Delta-8 “exploded out of nowhere,” Yahn-Grode said, with retail sales of at least $10 million last year and now dominating the minor cannabinoid market. That’s largely due to suppliers reacting to gluts of CBD, on one hand, and fears on the other that regulators could soon ban delta-8, Yahn-Grode and Kagia said.
Supplies of all three compounds have been boosted by the 2018 Farm Bill, which legalized hemp agriculture. For example: CBG- and CBN-based products are becoming more popular as harvesters have transformed what used to be costly cultivation by hand into an industrial process. Novel production methods have also yielded products with higher concentrations of CBG and CBN, at lower cost.

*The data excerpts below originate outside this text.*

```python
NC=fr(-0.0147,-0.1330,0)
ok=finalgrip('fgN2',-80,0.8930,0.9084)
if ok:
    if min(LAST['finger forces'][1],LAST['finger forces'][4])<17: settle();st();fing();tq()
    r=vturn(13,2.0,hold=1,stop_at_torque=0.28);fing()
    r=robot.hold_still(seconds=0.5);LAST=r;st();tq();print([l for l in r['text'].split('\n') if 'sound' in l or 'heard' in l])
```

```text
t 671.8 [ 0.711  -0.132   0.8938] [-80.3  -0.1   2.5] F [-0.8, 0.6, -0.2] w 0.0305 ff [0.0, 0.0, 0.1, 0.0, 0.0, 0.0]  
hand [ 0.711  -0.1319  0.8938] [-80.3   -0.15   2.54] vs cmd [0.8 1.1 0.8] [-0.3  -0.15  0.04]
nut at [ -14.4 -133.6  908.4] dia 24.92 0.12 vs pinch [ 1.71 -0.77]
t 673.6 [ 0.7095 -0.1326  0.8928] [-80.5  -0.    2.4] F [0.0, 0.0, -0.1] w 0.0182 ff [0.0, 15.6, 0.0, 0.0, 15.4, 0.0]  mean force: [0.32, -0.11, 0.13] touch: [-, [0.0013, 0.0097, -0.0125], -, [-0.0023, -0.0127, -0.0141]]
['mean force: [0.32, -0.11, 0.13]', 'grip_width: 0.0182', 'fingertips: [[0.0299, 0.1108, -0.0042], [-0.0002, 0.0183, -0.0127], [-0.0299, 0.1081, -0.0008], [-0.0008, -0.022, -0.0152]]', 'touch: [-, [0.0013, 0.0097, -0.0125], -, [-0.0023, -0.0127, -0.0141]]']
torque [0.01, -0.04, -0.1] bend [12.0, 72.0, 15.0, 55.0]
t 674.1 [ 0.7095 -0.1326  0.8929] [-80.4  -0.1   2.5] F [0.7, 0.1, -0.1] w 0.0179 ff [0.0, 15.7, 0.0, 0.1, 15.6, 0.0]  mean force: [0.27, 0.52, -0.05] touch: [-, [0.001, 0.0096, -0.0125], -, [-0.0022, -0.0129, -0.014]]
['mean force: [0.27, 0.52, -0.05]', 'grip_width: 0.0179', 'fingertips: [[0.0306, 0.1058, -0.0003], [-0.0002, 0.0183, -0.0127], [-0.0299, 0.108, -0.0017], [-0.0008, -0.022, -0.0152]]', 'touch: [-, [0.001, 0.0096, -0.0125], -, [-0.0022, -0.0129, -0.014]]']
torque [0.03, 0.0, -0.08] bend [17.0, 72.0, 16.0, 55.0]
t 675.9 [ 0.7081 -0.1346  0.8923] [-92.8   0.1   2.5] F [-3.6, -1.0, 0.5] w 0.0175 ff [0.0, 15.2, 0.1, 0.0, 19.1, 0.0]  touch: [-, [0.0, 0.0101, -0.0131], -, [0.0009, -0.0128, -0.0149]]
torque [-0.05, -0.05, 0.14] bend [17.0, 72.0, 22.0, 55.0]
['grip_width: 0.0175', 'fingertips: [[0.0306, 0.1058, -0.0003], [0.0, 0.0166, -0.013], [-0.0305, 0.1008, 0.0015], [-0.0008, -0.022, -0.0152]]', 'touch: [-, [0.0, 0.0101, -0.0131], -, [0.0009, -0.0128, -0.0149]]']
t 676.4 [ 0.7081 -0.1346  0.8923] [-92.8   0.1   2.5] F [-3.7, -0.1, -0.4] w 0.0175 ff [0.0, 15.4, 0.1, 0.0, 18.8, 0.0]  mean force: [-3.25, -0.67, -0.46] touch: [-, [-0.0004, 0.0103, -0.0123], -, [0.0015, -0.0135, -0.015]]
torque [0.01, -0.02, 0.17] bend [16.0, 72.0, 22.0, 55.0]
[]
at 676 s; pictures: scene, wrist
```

Unlike delta-9 THC, federal regulations are silent on these compounds, enabling anyone to legally purchase products in states that haven’t banned them either.

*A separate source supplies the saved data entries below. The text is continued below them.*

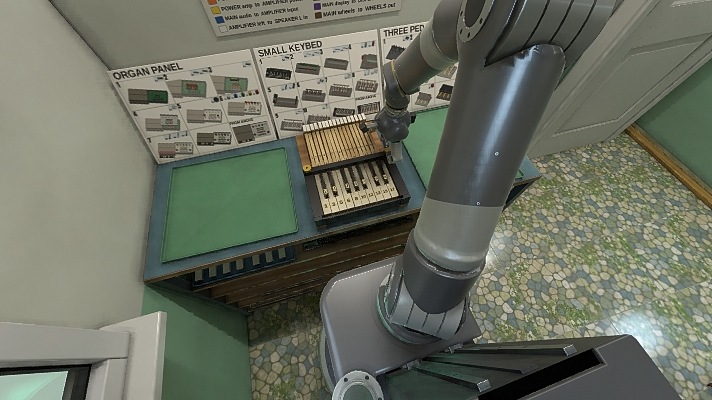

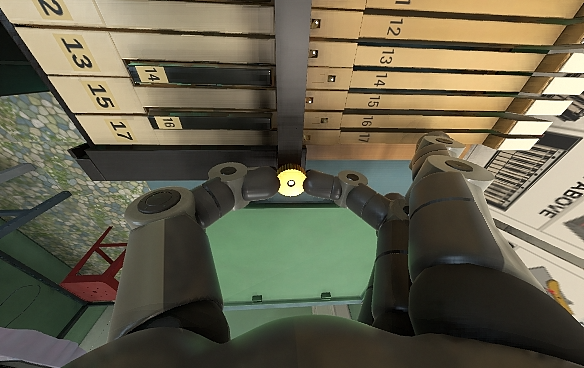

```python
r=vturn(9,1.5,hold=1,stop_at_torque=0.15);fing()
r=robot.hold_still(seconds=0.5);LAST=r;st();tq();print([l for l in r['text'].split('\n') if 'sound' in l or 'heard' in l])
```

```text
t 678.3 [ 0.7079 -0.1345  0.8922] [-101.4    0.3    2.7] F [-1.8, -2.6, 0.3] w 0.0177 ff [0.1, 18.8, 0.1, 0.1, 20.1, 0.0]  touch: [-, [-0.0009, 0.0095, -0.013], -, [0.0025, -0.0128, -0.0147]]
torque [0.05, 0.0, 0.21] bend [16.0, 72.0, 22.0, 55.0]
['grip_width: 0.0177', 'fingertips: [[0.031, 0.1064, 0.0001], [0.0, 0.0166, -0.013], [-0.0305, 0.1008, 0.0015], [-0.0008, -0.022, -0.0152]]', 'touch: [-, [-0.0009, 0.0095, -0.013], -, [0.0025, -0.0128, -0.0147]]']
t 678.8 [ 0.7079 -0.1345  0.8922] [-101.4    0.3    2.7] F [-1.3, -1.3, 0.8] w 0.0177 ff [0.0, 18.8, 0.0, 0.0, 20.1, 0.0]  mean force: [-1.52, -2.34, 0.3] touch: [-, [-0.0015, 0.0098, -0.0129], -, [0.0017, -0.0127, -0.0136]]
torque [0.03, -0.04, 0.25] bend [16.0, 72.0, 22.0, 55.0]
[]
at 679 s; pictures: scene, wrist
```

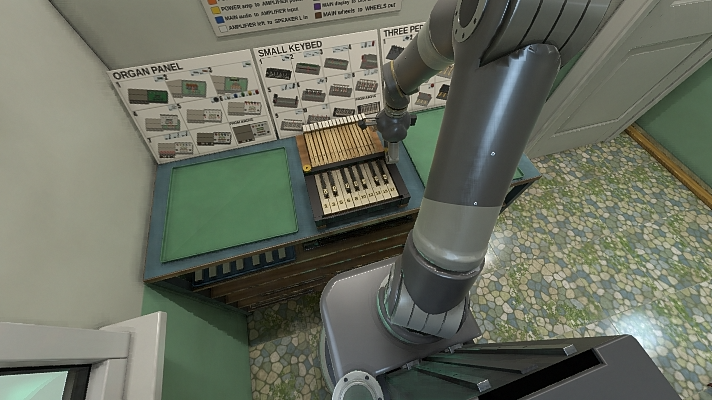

In addition, cannabis companies are attempting to differentiate themselves in this newly competitive marketplace, said Jonathan P. Caulkins, PhD, a public policy professor with Carnegie Mellon University in Pittsburgh.
“Nobody wants to sell just plain cannabis,” he said. “There is enormous creativity in the marketplace right now” and that is “a driver” of CBG and CBN products in particular, he added.
The result: Many patients and some practitioners are trying these products.
Practitioners report mixed results. Tishler and Mikhail Kogan, MD, who direct George Washington University’s Center for Integrative Medicine, have tried CBN in insomnia patients. But Tishler has “not found it to be better than standard THC-dominant cannabis products,” he wrote.
Kogan has trialed CBG as an appetite stimulant, especially for older adults — but “it seems to be unpredictable,” he said.
Neither Kogan, Tishler, nor Ahmad (also a New York University professor) indicated they have used delta-8 with patients, nor are they considering doing so any time soon. The Association of Cannabis Specialists is working on an advisory statement outlining its concerns regarding delta-8, Tishler wrote.
“It could all just be a commercial gimmick for all I know; none of this has been demonstrated anywhere so I’d be very cautious,” Kogan said.
Regarding all three compounds, Tishler wrote, “I would not recommend them.”
But, Kogan said, “The reality is it’s going to move forward whether we like it or not.”
For example, Biomedican, a biosynthesis company, hopes to have a CBG-based pharmaceutical drug ready for production within a year, officials told MedPage Today. And CBG- and CBN-based products will continue to emerge on the market, said Michael Sassano, CEO of SOMAI Pharmaceuticals.
That’s partly because manufacturers are ahead of research and regulation. “This is going to be consumer-driven,” Kagia said.
Still, that will likely take some time. About half of the general public knows nothing about THC, he said, citing a New Frontier survey conducted last year.
The bottom line: “There’s a lot of controversy around all three [compounds],” Kogan said. “None of them have any significant evidence; that’s the problem.”